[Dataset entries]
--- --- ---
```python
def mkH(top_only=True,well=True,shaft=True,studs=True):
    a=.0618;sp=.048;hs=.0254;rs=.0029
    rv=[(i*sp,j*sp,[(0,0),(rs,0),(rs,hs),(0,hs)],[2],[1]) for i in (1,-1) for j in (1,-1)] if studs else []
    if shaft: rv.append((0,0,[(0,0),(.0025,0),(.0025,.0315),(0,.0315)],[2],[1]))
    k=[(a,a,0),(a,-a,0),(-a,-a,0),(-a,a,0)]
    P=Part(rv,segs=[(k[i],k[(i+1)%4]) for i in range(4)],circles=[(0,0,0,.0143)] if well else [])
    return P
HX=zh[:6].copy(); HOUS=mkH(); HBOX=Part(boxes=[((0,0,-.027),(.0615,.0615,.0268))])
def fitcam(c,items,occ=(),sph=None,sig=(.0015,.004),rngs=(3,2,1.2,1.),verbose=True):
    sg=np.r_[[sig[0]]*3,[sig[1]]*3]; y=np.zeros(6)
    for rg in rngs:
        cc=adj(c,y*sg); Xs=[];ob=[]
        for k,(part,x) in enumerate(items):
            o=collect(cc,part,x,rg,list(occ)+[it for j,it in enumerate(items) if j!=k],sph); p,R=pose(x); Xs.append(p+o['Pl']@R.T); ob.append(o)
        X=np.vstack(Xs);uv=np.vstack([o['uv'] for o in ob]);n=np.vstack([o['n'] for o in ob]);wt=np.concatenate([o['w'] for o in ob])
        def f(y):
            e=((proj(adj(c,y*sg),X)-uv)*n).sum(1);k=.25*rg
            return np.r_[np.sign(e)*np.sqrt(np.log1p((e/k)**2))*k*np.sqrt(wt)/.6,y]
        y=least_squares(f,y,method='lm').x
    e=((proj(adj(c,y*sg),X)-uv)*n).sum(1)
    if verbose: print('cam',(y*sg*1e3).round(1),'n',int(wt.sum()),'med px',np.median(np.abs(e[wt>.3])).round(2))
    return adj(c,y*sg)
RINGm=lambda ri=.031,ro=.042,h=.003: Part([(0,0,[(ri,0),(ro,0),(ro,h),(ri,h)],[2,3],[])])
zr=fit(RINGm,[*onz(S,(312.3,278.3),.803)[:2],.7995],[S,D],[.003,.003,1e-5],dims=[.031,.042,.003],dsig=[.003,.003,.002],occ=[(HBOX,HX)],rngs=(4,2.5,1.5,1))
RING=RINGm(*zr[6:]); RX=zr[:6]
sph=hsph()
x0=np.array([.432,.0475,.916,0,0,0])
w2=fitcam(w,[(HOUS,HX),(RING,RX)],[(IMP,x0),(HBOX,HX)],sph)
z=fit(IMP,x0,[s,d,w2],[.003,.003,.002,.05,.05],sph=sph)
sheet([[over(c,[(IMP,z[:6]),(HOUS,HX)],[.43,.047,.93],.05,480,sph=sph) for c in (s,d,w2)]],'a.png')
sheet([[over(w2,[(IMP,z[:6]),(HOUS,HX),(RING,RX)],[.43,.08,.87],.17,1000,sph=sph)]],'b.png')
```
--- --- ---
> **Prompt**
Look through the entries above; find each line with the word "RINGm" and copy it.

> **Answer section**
RINGm=lambda ri=.031,ro=.042,h=.003: Part([(0,0,[(ri,0),(ro,0),(ro,h),(ri,h)],[2,3],[])])
zr=fit(RINGm,[*onz(S,(312.3,278.3),.803)[:2],.7995],[S,D],[.003,.003,1e-5],dims=[.031,.042,.003],dsig=[.003,.003,.002],occ=[(HBOX,HX)],rngs=(4,2.5,1.5,1))
RING=RINGm(*zr[6:]); RX=zr[:6]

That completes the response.